Sustainability Tip: Composting has always seemed hard to me, but I now know it isn’t 

Learning what can go in your compost pile can be easy, especially if you start small. Credit: Julia Simon, NPR

By Alliance Communications Coordinator Amy Durr

I want to be a composter. But I’m a recovering perfectionist with limited resources to purchase a fancy composting system. I have remained overwhelmed for many years by the exceedingly large number of rules for composting, including the problematic brown-to-green ratio and the proper level of moisture. In addition, I fear an unusable black slimy pit, full of plant pests and unimaginable creatures. I have trouble touching slugs and my mind will go no further than that.

But experts say composting is forgiving, adjustable, and joy-provoking. It wants to be our friend. “Most people overthink composting,” Amy Landers, who runs Gardens That Matter, blithely tells the Washington Post. Could she be right? NPR boldly shares 5 seemingly easy steps to composting: select your food scraps; store those food scraps; choose a place to make your compost; make the compost mix; and aerate and wait. And there are some simple ways to compost your leaves.
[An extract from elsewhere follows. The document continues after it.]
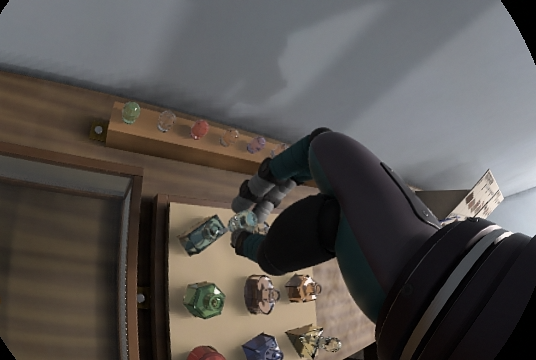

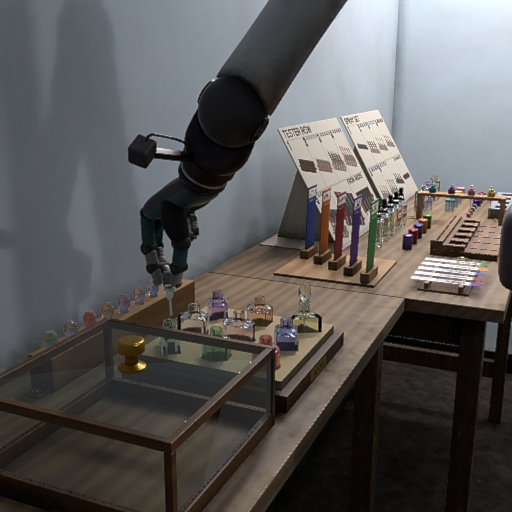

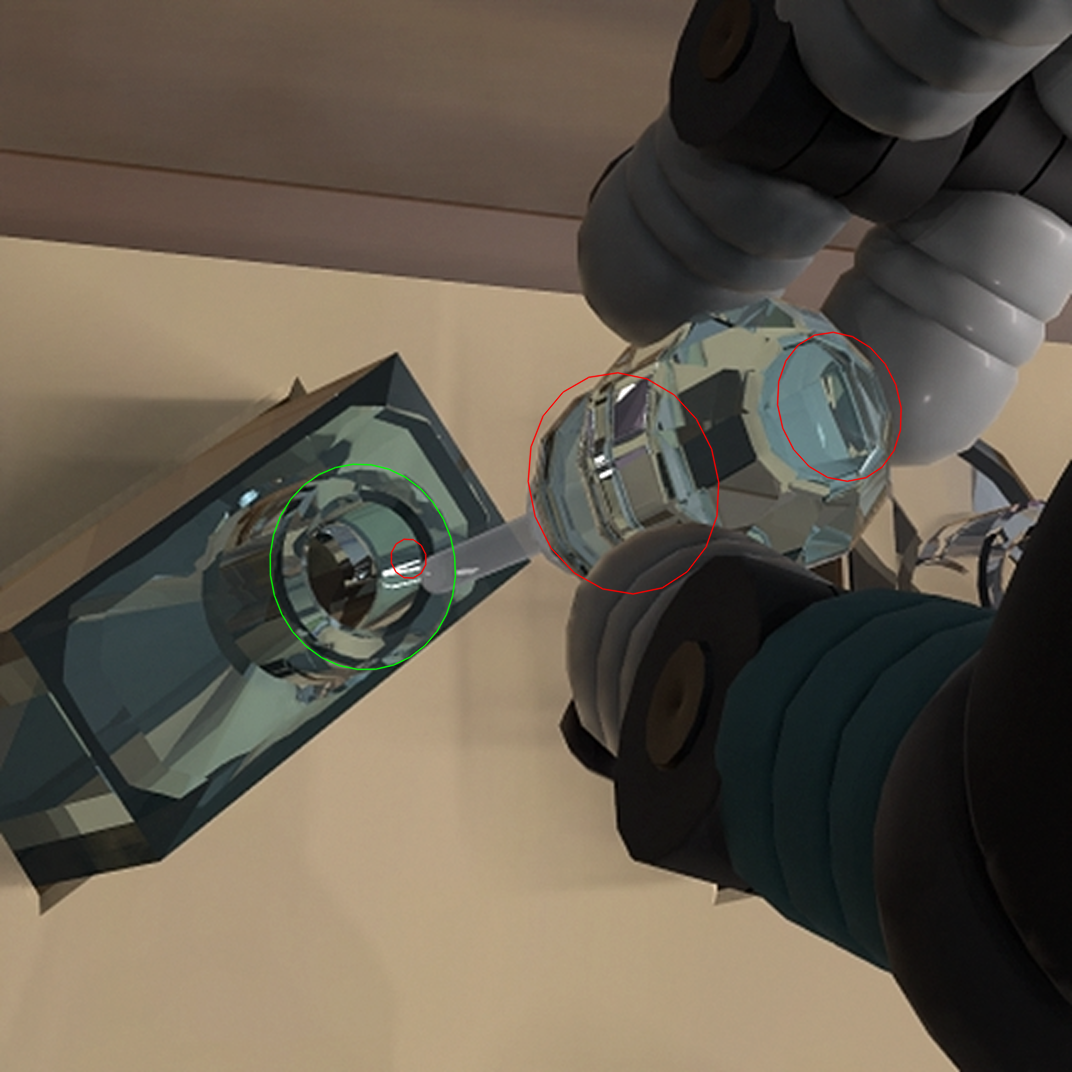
If you have Compost Anxiety™ like me, you began hyperventilating at #1. Put the wrong food in your pile and your compost will DIE, and it might eat your pets. WaPo shares Landers’ advice to play it safe when you’re first composting by not including pet waste or some of the things that experts might include, like oils, meats, orange peels, dairy and bones. Many prohibitions are not hard and fast rules. ‘A lot of the composting guidelines are built for the safest, lowest-risk situation,’ she says. ‘Your compost bin should never keep you up at night,’” Landers tells WaPo.
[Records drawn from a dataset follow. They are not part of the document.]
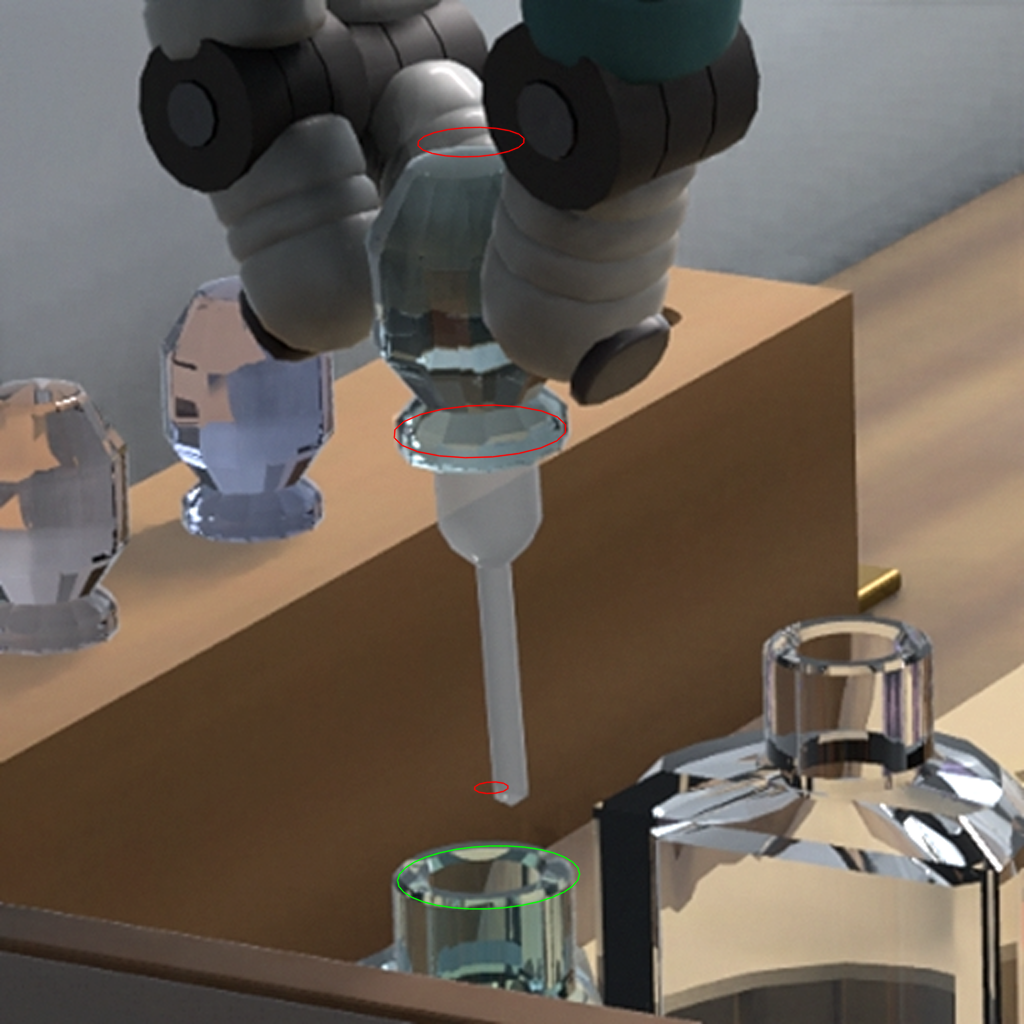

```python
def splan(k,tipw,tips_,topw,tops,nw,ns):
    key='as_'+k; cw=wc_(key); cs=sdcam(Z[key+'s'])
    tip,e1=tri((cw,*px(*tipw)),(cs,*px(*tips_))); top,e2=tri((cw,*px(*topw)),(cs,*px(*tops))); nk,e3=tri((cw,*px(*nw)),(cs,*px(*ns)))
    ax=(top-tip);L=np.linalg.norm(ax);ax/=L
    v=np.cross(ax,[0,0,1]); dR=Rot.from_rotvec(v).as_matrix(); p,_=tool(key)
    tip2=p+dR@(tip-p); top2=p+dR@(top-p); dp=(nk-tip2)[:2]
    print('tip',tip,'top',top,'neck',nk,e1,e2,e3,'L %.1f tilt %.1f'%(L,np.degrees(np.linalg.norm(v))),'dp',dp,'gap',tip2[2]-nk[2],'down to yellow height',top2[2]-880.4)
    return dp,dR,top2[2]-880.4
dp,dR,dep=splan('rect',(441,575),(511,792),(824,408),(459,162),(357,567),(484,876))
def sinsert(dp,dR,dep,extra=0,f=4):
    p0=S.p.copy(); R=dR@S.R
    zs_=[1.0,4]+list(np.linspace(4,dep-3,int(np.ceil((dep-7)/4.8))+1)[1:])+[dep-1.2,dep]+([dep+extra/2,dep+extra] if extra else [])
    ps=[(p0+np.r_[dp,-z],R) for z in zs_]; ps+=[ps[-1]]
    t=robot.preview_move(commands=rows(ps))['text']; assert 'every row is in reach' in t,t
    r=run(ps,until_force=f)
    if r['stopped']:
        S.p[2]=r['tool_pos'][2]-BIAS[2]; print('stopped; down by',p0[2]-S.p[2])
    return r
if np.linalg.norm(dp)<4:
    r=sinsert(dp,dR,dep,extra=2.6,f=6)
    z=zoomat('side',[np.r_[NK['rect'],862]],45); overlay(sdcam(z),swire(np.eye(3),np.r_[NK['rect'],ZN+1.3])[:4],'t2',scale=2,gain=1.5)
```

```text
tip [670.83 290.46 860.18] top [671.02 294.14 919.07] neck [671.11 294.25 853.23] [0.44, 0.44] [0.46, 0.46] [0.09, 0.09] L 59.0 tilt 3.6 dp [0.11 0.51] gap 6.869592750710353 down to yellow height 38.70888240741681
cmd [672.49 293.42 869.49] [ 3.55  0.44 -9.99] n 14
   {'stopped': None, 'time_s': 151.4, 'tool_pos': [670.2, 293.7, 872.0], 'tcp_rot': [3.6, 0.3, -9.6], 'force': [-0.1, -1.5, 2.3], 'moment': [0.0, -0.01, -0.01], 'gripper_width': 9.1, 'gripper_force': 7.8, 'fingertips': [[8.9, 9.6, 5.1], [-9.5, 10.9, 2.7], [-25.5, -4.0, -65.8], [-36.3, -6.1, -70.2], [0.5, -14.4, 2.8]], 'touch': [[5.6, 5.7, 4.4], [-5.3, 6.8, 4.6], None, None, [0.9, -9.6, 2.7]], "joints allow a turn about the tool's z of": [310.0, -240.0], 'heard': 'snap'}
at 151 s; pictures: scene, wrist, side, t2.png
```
Getting back to NPR and the thousands of other sites which tell us composting isn’t as famously impenetrable as James Joyce’s Finnegans Wake, I have a message for you and me. We can do it. Here’s a brief summary of NPR’s guide to composting:

  1. Select your food scraps – Helpful chart above
  2. Store those food scraps – Under the sink, in the freezer, in a specially crafted container or not
  3. Choose a place to make your compost – Purchase a composter, DIY one from wire mesh or pallets, start a pile in a corner of the yard or see if there’s a local community garden
  4. Make the compost mix – It really is layering — browns then greens, browns then greens, with adequate moisture
  5. Aerate and wait – Turning the compost every 7 to 10 days allows necessary air for the microbes and will speed things up

You will make mistakes as you go, and you will learn from them. Your compost may be good and then bad and then good again. You will get the hang of the green-brown mix. And you will stop contributing to the 35% of the total US food supply that ends up in the trash, according to ReFED, and the 8% of greenhouse gas emissions that come from wasted food, according to NPR.
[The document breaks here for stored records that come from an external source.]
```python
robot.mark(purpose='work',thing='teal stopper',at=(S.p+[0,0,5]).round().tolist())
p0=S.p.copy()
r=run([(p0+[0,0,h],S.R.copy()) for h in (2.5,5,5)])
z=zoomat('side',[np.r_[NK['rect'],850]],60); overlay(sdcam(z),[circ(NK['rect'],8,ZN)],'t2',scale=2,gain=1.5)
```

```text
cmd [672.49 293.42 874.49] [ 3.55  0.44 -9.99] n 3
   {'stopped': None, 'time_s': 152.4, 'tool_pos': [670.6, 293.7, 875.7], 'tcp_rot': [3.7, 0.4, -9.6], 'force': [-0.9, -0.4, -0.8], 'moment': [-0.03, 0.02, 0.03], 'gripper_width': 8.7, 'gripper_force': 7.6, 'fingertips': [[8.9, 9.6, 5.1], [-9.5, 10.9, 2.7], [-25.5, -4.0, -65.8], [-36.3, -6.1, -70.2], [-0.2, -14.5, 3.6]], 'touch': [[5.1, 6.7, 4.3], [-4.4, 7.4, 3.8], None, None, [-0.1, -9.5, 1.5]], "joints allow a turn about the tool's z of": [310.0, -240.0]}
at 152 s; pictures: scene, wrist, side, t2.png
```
The easiest fall composting

I think about composting a lot (climate guilt) and I just realized last week that composted leaves (AKA “leaf mold”) are essentially a less nutrient-dense form of compost. “The simplest way to compost is to leave your leaves in a pile in your yard. Leaf mold is a great soil amendment. It is essentially a soil conditioner that increases the water retention of soils. Leaf mold also improves soil structure and provides a fantastic habitat for soil life, including earthworms and beneficial bacteria,” according to The Spruce. Just pile your leaves and, well, leave them. Voilà!